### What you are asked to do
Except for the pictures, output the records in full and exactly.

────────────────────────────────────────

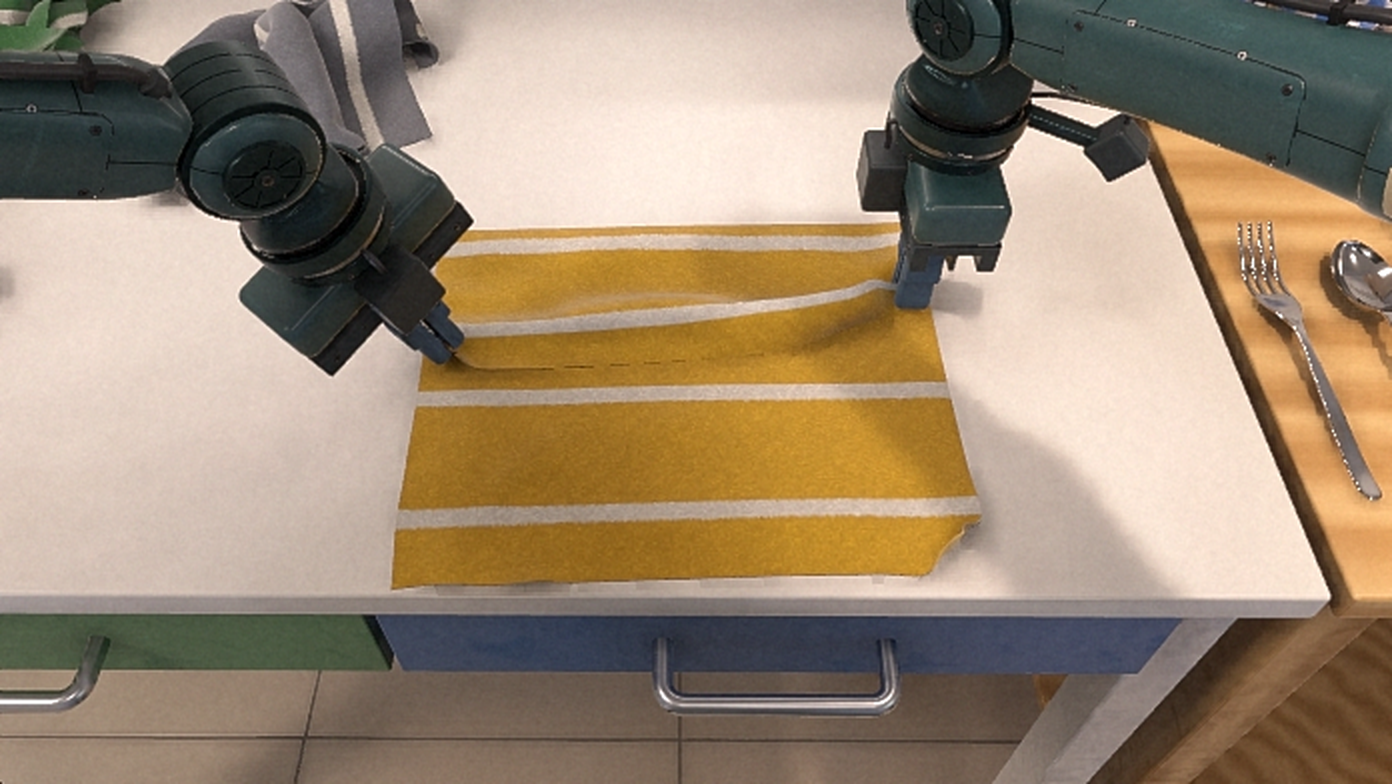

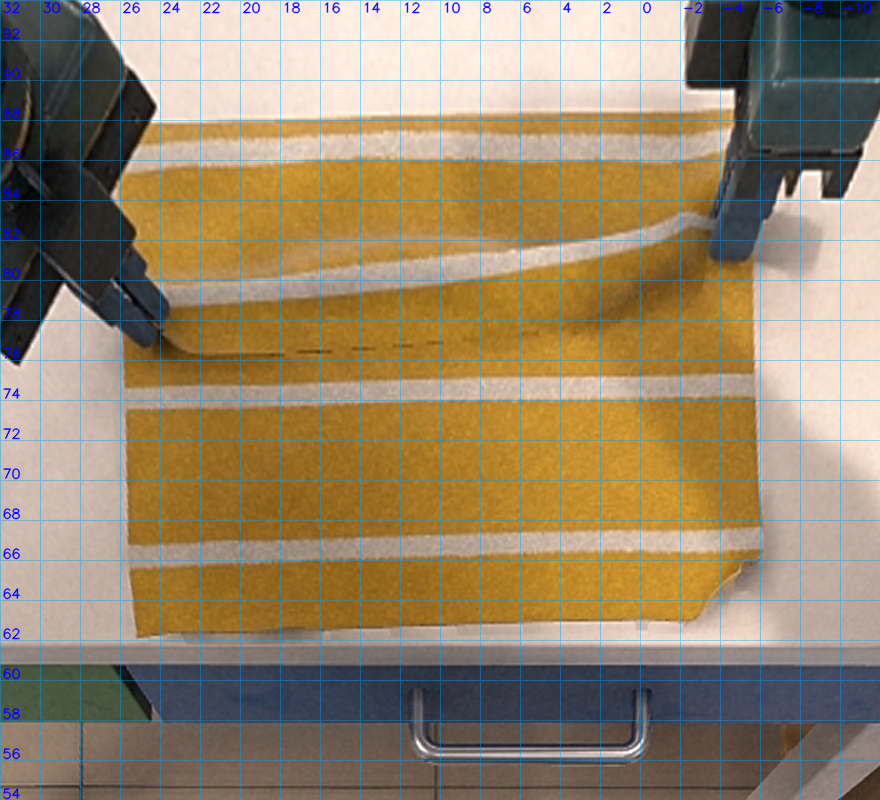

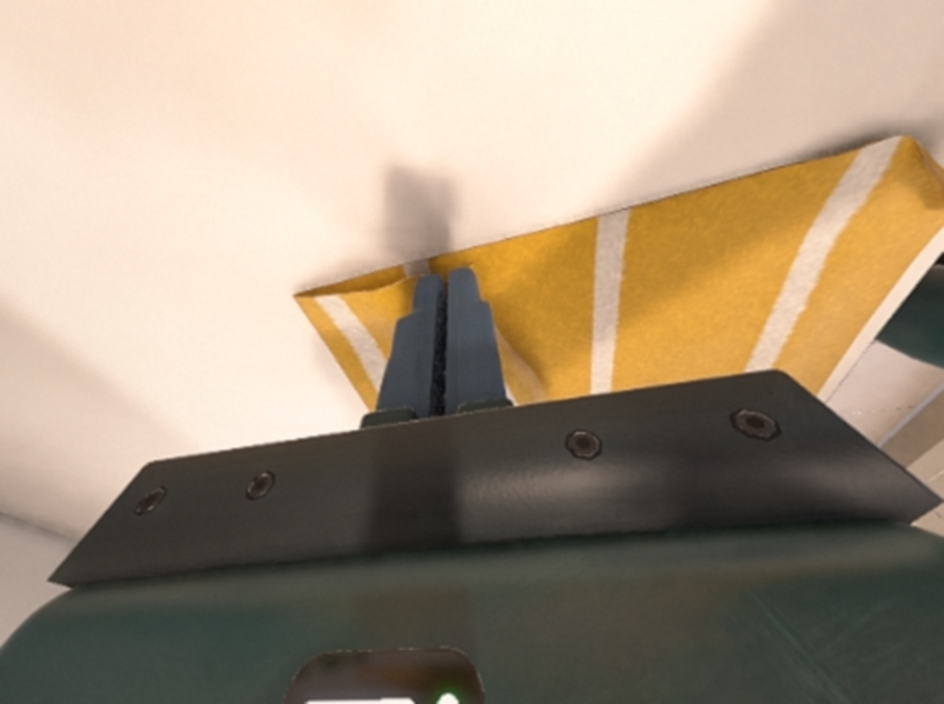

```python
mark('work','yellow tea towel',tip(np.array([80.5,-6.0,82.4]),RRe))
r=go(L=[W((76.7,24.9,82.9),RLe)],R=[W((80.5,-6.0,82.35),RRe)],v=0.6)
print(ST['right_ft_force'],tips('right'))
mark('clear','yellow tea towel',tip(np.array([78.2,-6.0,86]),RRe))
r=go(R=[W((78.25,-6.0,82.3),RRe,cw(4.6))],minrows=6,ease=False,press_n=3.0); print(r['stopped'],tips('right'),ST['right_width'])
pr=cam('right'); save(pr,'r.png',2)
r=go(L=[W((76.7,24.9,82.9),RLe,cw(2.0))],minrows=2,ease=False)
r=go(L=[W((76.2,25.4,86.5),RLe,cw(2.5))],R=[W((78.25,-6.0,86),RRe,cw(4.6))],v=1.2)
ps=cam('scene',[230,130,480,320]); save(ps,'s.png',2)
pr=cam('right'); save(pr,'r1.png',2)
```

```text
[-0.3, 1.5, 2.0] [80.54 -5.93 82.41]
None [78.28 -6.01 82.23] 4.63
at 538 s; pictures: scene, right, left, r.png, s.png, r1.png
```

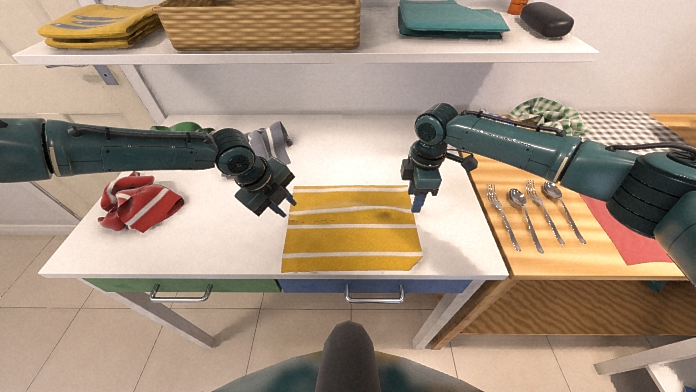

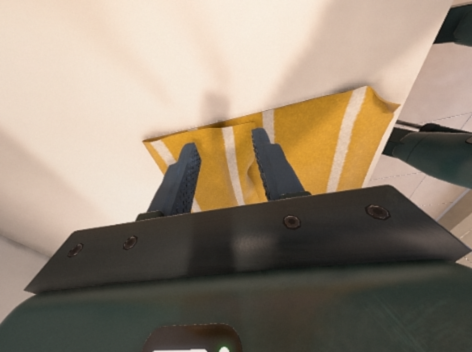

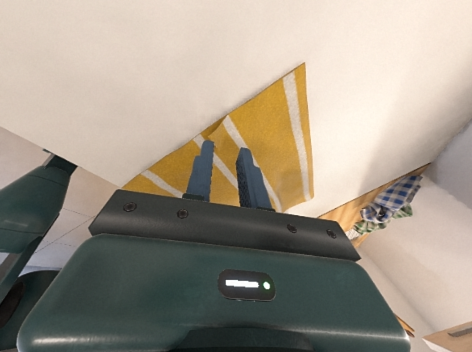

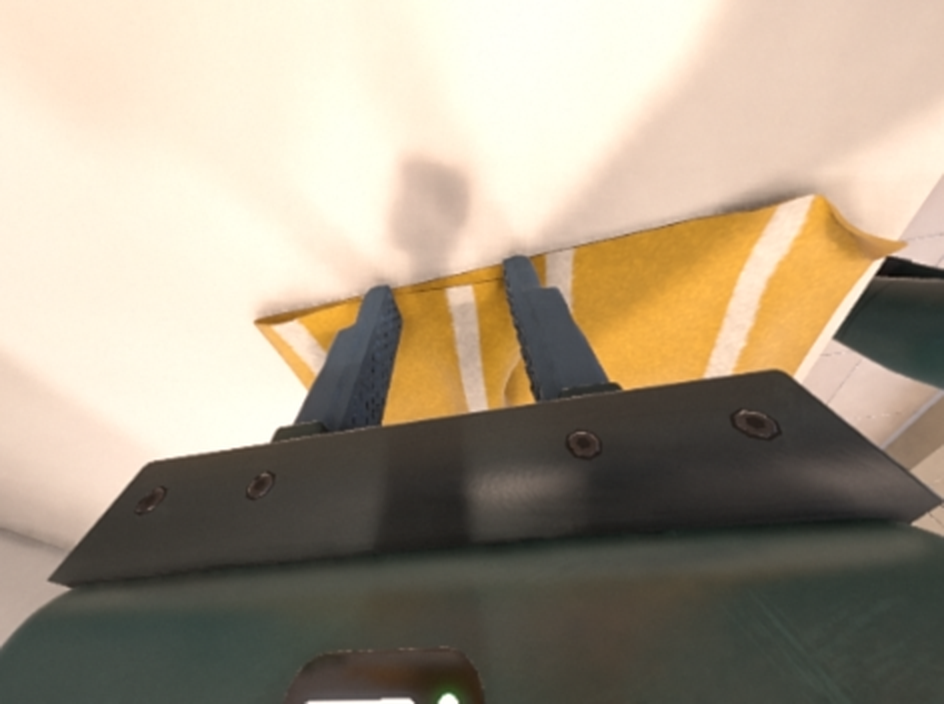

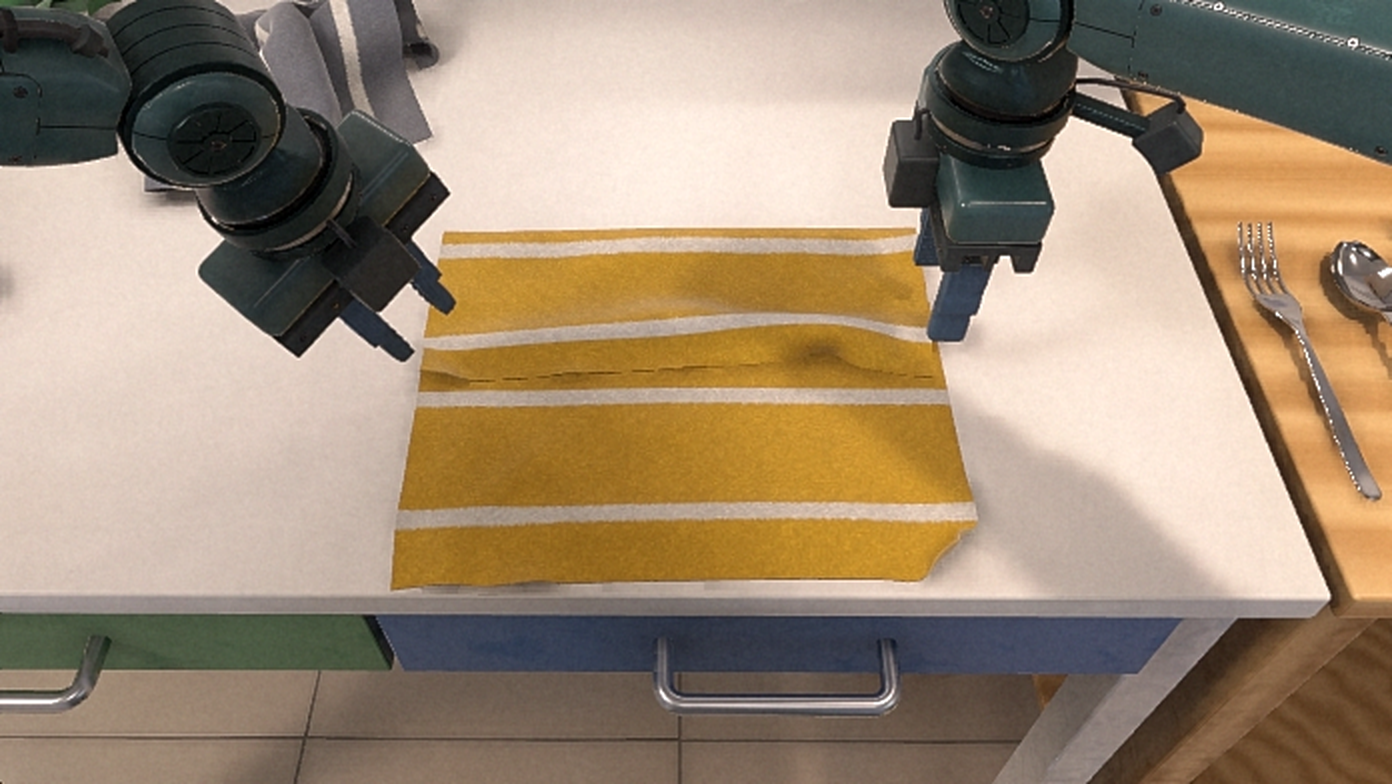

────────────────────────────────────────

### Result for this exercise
```python
mark('work','yellow tea towel',tip(np.array([80.5,-6.0,82.4]),RRe))
r=go(L=[W((76.7,24.9,82.9),RLe)],R=[W((80.5,-6.0,82.35),RRe)],v=0.6)
print(ST['right_ft_force'],tips('right'))
mark('clear','yellow tea towel',tip(np.array([78.2,-6.0,86]),RRe))
r=go(R=[W((78.25,-6.0,82.3),RRe,cw(4.6))],minrows=6,ease=False,press_n=3.0); print(r['stopped'],tips('right'),ST['right_width'])
pr=cam('right'); save(pr,'r.png',2)
r=go(L=[W((76.7,24.9,82.9),RLe,cw(2.0))],minrows=2,ease=False)
r=go(L=[W((76.2,25.4,86.5),RLe,cw(2.5))],R=[W((78.25,-6.0,86),RRe,cw(4.6))],v=1.2)
ps=cam('scene',[230,130,480,320]); save(ps,'s.png',2)
pr=cam('right'); save(pr,'r1.png',2)
```

```text
[-0.3, 1.5, 2.0] [80.54 -5.93 82.41]
None [78.28 -6.01 82.23] 4.63
at 538 s; pictures: scene, right, left, r.png, s.png, r1.png
```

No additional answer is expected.